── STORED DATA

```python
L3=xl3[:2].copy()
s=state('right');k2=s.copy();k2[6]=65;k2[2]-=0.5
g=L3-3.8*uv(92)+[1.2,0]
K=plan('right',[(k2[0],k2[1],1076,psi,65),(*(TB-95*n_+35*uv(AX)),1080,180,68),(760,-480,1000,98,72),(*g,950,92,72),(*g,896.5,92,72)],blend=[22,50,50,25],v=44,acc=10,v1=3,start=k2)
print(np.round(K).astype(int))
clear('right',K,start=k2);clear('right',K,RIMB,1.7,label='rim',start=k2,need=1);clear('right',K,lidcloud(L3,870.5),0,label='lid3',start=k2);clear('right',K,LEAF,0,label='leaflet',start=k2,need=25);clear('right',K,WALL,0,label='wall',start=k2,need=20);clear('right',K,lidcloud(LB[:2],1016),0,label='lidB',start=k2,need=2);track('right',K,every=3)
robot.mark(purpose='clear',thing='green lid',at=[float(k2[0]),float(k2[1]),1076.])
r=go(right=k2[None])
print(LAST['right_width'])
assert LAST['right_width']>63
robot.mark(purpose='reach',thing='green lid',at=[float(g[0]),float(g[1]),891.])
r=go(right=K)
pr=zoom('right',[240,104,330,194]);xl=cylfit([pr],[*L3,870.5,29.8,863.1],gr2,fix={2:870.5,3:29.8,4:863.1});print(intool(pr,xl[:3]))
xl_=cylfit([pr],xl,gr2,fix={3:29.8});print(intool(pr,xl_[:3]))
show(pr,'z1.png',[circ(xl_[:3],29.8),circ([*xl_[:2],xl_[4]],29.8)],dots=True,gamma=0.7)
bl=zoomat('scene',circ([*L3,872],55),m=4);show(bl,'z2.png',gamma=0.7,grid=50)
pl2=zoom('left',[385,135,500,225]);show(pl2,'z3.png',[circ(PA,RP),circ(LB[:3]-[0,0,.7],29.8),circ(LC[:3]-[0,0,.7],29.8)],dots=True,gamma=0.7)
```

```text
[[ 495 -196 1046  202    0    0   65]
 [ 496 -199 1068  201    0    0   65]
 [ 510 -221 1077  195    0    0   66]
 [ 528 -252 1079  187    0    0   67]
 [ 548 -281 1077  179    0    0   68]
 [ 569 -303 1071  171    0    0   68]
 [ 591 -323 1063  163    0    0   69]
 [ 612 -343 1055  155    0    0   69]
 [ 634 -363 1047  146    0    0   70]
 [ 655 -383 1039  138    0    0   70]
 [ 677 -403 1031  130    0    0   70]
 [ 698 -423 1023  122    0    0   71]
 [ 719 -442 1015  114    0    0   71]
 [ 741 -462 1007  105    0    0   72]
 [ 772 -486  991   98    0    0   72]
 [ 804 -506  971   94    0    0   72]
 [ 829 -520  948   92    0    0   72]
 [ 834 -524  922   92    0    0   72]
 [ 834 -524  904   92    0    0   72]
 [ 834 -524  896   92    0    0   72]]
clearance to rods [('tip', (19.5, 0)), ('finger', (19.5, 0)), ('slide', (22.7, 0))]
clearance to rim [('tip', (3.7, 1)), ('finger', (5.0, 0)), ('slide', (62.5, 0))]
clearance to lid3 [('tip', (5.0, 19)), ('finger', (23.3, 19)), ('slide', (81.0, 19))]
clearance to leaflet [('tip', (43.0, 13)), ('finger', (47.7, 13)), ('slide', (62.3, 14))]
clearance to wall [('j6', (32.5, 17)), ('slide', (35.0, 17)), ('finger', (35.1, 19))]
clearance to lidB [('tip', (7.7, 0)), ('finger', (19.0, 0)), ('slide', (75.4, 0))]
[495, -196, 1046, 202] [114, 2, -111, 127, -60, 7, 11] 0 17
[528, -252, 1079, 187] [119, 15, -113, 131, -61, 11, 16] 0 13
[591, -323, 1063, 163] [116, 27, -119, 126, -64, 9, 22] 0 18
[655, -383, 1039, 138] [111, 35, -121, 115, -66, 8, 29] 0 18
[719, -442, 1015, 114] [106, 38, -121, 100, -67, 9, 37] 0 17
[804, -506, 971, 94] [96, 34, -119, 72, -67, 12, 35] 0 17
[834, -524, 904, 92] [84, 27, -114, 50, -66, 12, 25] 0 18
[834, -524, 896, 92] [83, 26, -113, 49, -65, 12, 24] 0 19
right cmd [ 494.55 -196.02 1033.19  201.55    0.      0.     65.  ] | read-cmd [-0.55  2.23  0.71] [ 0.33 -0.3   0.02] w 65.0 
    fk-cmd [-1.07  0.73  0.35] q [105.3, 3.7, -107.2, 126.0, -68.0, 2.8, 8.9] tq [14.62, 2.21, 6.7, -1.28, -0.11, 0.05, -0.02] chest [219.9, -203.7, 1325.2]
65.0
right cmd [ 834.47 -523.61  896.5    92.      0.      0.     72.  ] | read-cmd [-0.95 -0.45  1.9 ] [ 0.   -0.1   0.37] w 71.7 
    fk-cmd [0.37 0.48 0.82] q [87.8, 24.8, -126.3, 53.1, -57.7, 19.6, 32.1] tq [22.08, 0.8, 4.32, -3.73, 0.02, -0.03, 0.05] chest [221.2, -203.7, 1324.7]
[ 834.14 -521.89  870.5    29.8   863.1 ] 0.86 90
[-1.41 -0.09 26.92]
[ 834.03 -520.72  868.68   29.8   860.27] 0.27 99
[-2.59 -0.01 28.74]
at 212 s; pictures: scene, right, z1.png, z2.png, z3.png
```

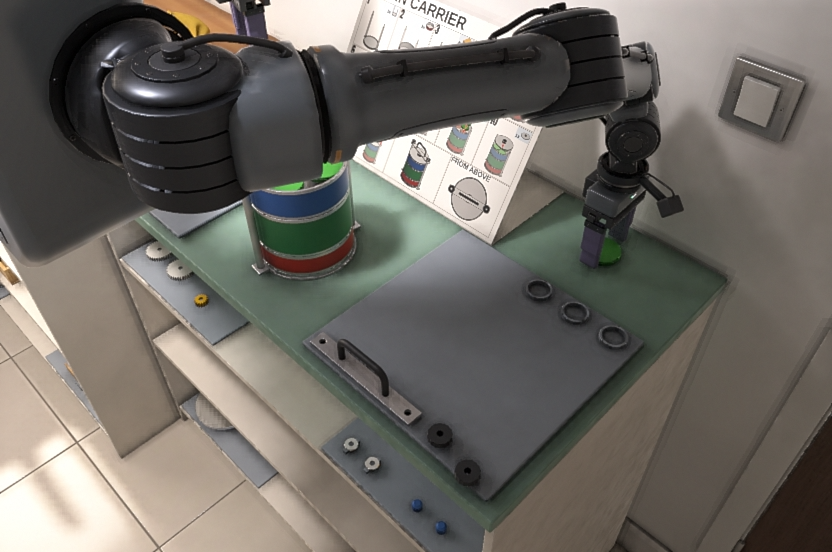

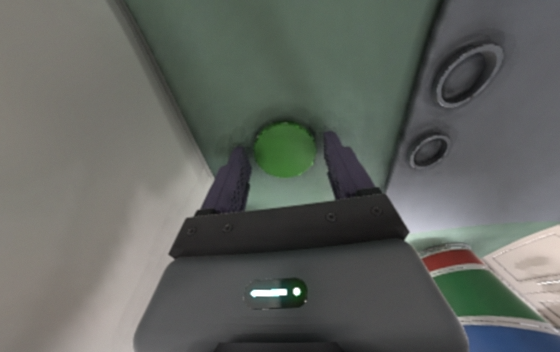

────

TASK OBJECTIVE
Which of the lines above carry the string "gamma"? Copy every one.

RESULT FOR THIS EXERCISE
show(pr,'z1.png',[circ(xl_[:3],29.8),circ([*xl_[:2],xl_[4]],29.8)],dots=True,gamma=0.7)
bl=zoomat('scene',circ([*L3,872],55),m=4);show(bl,'z2.png',gamma=0.7,grid=50)
pl2=zoom('left',[385,135,500,225]);show(pl2,'z3.png',[circ(PA,RP),circ(LB[:3]-[0,0,.7],29.8),circ(LC[:3]-[0,0,.7],29.8)],dots=True,gamma=0.7)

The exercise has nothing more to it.